Lange war in Rechtsprechung und Literatur (ohne weitere Begründung) unumstritten, dass die Erfolgsaussichten einer Deckungsklage nachträglich mit Blick auf den sog. “Zeitpunkt der Bewilligungsreife” (Datum der Deckungsablehnung) zu beurteilen sind.

Dass eine solche Einschränkung zu Lasten des Versicherers  vorzunehmen ist, ist durchaus verständlich. Denn aus den Rechtsschutzbedingungen folgt, dass der Versicherer sämtliche Einwände gegen die Erfolgsaussichten “unverzüglich” vorbringen muss.

Eine vergleichbare Regelung, die auch eine ex-Post-Betrachtung zu Gunsten des Versicherers verbietet, existiert allerdings nicht. Dennoch verweigerten sich einige Oberlandesgerichte in der Vergangenheit (etwa OLG Schleswig, 16 U 53/22, OLG Bremen, 3 U 13/22) einen für den Versicherungsnehmer positiven Trend, der sich vermeintlich erst nach der Deckungsablehnung abzeichnete, in einschlägigen Deckungsverfahren zu berücksichtigen.

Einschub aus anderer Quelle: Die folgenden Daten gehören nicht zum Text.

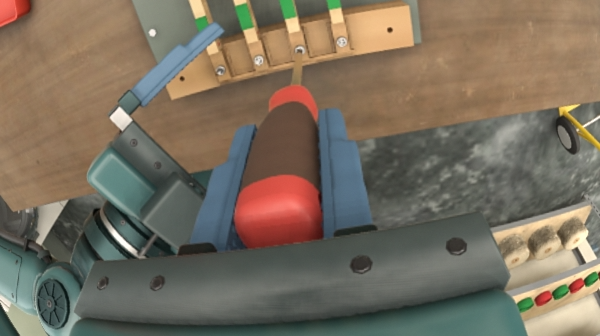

Die Folge waren evident schiefe und widersprüchliche Ergebnisse: Die Gerichte mussten dem klagenden Versicherungsnehmer mitteilen, dass sein Hauptsachebegehren zwar derzeit erfolgsaussichtsreich wäre, er seine Deckungsanfrage aber – untechnisch gesprochen – schlicht zu früh gestellt hatte. Auch negiert diese Auffassung, dass ein späterer Erfolg (ohne Änderung der Gesetzeslage) ohne damalige Erfolgsaussichten schon denklogisch nicht möglich wäre und eine solch eingeschränkte Betrachtung auch in den Versicherungsbedingungen keine Stütze findet.

Diesen Fehlstand arbeitete nun das OLG Hamm (Az.: I-20 U 144/22) erstmals dogmatisch nachvollziehbar auf und kommt zu einem den übrigen Obergerichten widersprechenden Ergebnis:

„Denn nach Auffassung des Senats ist in einem Fall wie dem vorliegenden nicht auf diese frühere tatsächliche (Erkenntnis-) Situation abzustellen, sondern auf die Rechtslage, wie sie sich jetzt (Schluss der mündlichen Verhandlung) darstellt.“

Entgegen der Auffassung der Versicherer (und einiger OLGe) sei bei der Beurteilung der hinreichenden Erfolgsaussichten also nicht ausschließlich auf den Zeitpunkt der Bewilligungsreife abzustellen, sofern dies zu Lasten des Versicherungsnehmers gehe. Dieser Ansatz fände nach Auffassung des Senats weder eine Stütze in den ARB noch dem VVG. Auch greift das OLG Hamm die allein auf einer Formalität beruhender Widersprüchlichkeit zwischen den tatsächlichen und den “damaligen” Erfolgsaussichten auf. Der Senat betont:

„Wenn sich – bei unverändertem Sachverhalt und unveränderter Vorschriftenlage – in der Rechtsprechung neue Entwicklungen zugunsten des Versicherungsnehmers ergeben, muss diese Entwicklung nach Auffassung des Senats bei der Prüfung der Erfolgsaussichten berücksichtigt werden.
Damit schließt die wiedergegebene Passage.